CCM: Here's the ugly. The Texas offense is ranked 97th nationally in rushing, 104th in passing, and 117th in scoring. How much of this is attributed to the loss of quarterback David Ash and the suspensions? Is there any hope for the offense to turn it around the second half of the season?
HS: The changes up and down the offensive line are really hampering the offense's abilities. Before the season started, senior center Dominic Espinosa was viewed as the 2nd most important player to the team's success (behind David Ash). Espinosa went down in the team's first game. When the suspensions and dismissals started, the OL had already lost their upperclassman leader.
The result can only be described as a 'work in progress'. The unit has shown game-to-game improvement, but additional personnel changes have continued to limit progress...the talent/personnel might be improved, but communication and cohesiveness reset to zero every time another change is made.

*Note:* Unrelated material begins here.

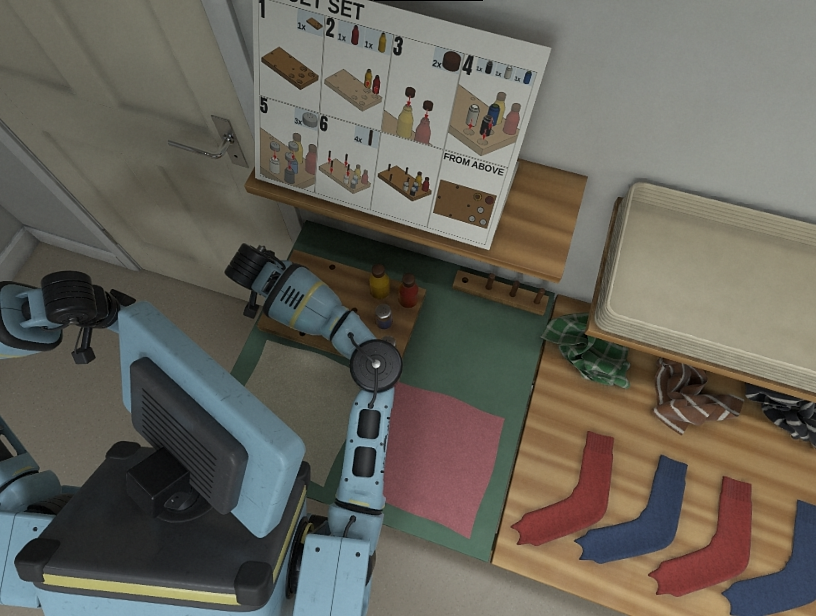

This week it looks like Jake Raulerson will be replaced at Center by Taylor Doyle and Raulerson will slide out to Guard. Doyle has a better chance at physically holding up against Phillips, but again, tinkering with personnel will result in a unit that hasn't played together in the contemplated alignment.

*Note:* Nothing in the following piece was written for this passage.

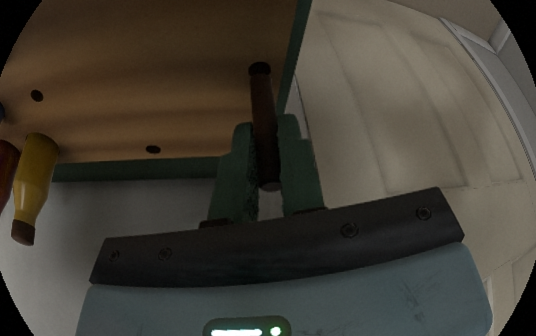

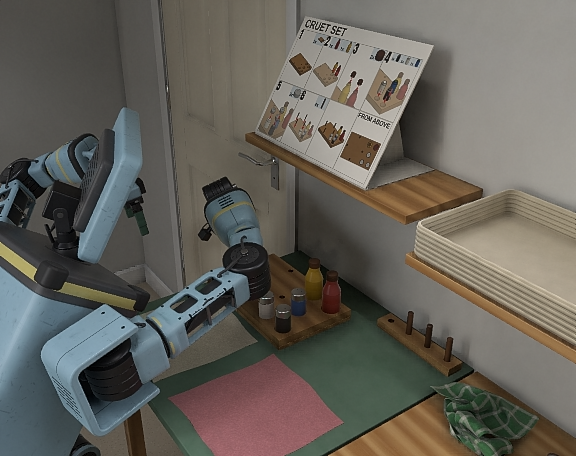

Between his inexperience and a patchwork offensive line, Tyrone Swoopes was dealt a losing hand. Swoopes exceeded expectations in his first two starts and has struggled in his last two games. I'm not nearly ready to dismiss Swoopes as a long-term answer - my fear is that he is caught in a self-fulfilling prophecy...he feels pressure to win, so he tries harder instead of relaxing and playing football; the more he presses, the more the offense struggles. As offensive struggles build up, he feels more pressure to win.

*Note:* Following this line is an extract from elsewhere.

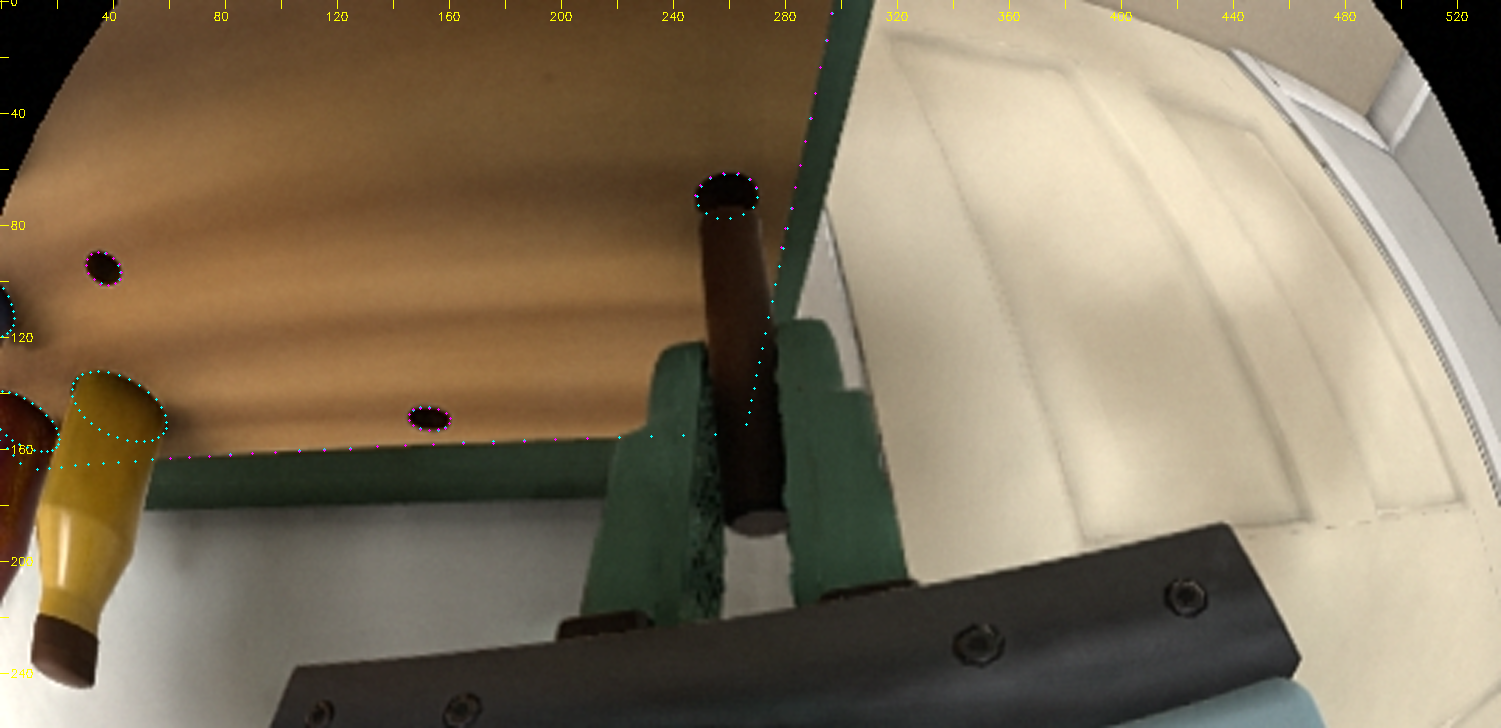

That isn't as sexy as saying he lacks the "it" factor, but when you're 19-years old, the mental game is very significant.
CCM: How is the Texas fanbase taking the 2-3 start? Are they being patient or critical?
HS: The fanbase is divided. There is a large silent majority that is willing to give Charlie Strong time to build a championship program. On the other side of the fence, there are fans that have lost faith in the offense. After the dismal showing against Baylor, the criticism of the Texas offense changed from (OC) Shawn Watson's playcalling ineptitude to Charlie Strong's insistence on hiring Watson over other well known OC's.
With every loss, a few more burnt orange believers lose faith and cross the fence. If Texas loses to Oklahoma and fails to score many points in doing so, the Watson bandwagon will have plenty of open seats.
CCM: TCU laid out the blueprint to beating the Sooners last week (spread out the Sooner defense and then stop Oklahoma's rushing attack). Does Texas have what they need to follow that blueprint or will they need to come up with a different plan?
HS: Defensively, Texas has the talent to limit the Sooner rushing attack and confuse Trevor Knight. Again, the question is whether or not the Texas defense gets support from the offense and special teams. If not, Samaje Perine will enjoy the second half.
To replicate TCU's performance isn't a realistic goal for the Texas offense. Instead of spreading out the OU defense formationally, expect Texas to rush toward the boundary at the snap of the ball. One of the primary weapons to accomplish stretching the Sooners out wide, Daje Johnson, is nursing a hamstring injury. True freshman Armanti Foreman is one to watch if Johnson is limited.
Rather than throwing quickly to a wide receiver, Texas will roll Tyrone Swoopes out of the pocket in an effort to keep OU honest defensively. Swoopes has a very strong arm and throws well on the run (when he keeps his eyes downfield). Texas won't throw many wide receiver screens to get the ball on the edge, so keep an eye on pre-snap motions and formation changes.
Ultimately, the Longhorn offense will go as far as the OL takes them. Look no further than the Oregon Ducks to see how much of an impact changes along the line make. If the line keeps Malcolm Brown and Johnathan Gray clean until the reach the line of scrimmage, then Texas really sets up well for what they want to accomplish.